The use of deportation camps in Iran by Indian recruits to IS has been disclosed by Nashidul Hamzafar, the first Indian to be sent back from Afghanistan after he was intercepted by the Afghan forces while on way to IS-controlled territory in Nangarhar. Despite months of planning, Hamzafar's foray into jihad proved short-lived as he was picked up not long after he reached Kabul. But the transformation of a somewhat vapid youth into a radicalised individual who refused to heed his family's warnings reveals radical networks operating in the guise of charities that link local mosques to terror launch pads in Iran.
Hamzafar, who was deported to India in September, told NIA that he had travelled on valid documents to Tehran via Oman in October 2017. With the facilitation and contacts arranged by his friends , Shihas and Ashfaq, both of who had gone to Afghanistan earlier, he managed to reach a deportation camp in Isfahan.
There he posed as an Afghan residing in Nooristan province of Afghanistan. Hamzafar, however, failed to convince the camp authorities of his Afghan credentials and was loaded onto a deportation vehicle for Pakistan. He managed to reach a deportation camp meant for Afghans after he persuaded an officer that he was actually from Afghanistan. He soon found himself at Nimruz province of Afghanistan.
Hamzafar reached Kabul from Nimruz. He was detained by Afghan forces and after three months in custody and another three months at a US facility in Bagram, he was sent back to India.

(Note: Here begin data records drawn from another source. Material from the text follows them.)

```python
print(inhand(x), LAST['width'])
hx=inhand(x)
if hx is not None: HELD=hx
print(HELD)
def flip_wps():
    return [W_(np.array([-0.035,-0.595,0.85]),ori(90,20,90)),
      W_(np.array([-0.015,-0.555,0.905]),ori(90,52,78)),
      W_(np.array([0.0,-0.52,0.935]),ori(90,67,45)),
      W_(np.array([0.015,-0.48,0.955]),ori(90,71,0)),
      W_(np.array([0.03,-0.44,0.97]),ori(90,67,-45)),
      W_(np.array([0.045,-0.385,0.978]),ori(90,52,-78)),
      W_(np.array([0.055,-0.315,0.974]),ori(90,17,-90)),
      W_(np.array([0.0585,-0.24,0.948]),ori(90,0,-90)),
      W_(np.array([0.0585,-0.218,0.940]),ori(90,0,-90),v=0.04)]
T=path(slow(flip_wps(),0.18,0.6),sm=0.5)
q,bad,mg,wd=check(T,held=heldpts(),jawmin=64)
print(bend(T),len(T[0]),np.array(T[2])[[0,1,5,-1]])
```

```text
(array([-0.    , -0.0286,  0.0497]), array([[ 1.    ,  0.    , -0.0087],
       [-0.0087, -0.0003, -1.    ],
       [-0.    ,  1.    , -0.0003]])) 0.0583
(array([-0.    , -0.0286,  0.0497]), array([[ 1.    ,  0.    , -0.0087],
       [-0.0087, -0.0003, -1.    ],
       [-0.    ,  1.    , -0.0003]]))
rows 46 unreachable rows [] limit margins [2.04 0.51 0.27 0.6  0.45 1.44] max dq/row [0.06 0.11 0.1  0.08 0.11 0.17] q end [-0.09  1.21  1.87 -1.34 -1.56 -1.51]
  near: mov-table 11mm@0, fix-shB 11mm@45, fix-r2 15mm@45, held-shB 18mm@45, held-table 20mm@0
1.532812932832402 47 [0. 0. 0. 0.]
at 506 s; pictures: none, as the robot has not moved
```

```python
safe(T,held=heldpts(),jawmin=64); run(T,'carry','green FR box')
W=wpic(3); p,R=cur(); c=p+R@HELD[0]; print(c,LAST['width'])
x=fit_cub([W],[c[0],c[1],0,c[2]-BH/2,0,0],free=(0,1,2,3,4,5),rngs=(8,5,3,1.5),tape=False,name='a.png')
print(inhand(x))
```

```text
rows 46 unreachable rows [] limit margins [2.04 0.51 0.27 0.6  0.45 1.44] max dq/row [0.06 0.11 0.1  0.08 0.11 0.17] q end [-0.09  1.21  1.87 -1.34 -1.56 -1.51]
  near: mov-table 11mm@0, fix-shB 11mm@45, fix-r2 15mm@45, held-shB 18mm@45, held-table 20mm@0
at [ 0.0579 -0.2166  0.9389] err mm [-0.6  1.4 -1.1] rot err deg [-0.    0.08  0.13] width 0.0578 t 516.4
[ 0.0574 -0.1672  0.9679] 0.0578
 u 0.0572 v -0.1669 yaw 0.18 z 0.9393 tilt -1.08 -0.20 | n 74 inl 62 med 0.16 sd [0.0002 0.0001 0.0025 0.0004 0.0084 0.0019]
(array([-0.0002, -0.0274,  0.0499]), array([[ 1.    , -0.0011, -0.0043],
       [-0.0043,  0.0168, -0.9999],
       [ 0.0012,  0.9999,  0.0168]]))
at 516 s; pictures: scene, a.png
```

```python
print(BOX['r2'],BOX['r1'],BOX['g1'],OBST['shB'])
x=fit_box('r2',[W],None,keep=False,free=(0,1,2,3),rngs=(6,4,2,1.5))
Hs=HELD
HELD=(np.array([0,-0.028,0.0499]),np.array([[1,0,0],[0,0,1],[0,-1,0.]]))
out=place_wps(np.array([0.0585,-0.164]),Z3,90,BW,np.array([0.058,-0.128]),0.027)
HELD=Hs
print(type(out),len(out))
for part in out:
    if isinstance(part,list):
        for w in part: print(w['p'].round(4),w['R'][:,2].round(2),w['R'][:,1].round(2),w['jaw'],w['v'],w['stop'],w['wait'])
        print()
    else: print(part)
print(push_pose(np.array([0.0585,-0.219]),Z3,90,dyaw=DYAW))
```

Apart from the role of Tablighis -members of an organisation with missionary aims but whose doctrinaire approach has put it under the lens of security agencies - controversial preacher Zakir Naik's Islamic Research Foundation (IRF) and Kerala-based Peace Educational Foundation pop up in the Hamzafar story. IRF and Peace Foundation seem to be part of a chain that radicalises and dispatches recruits.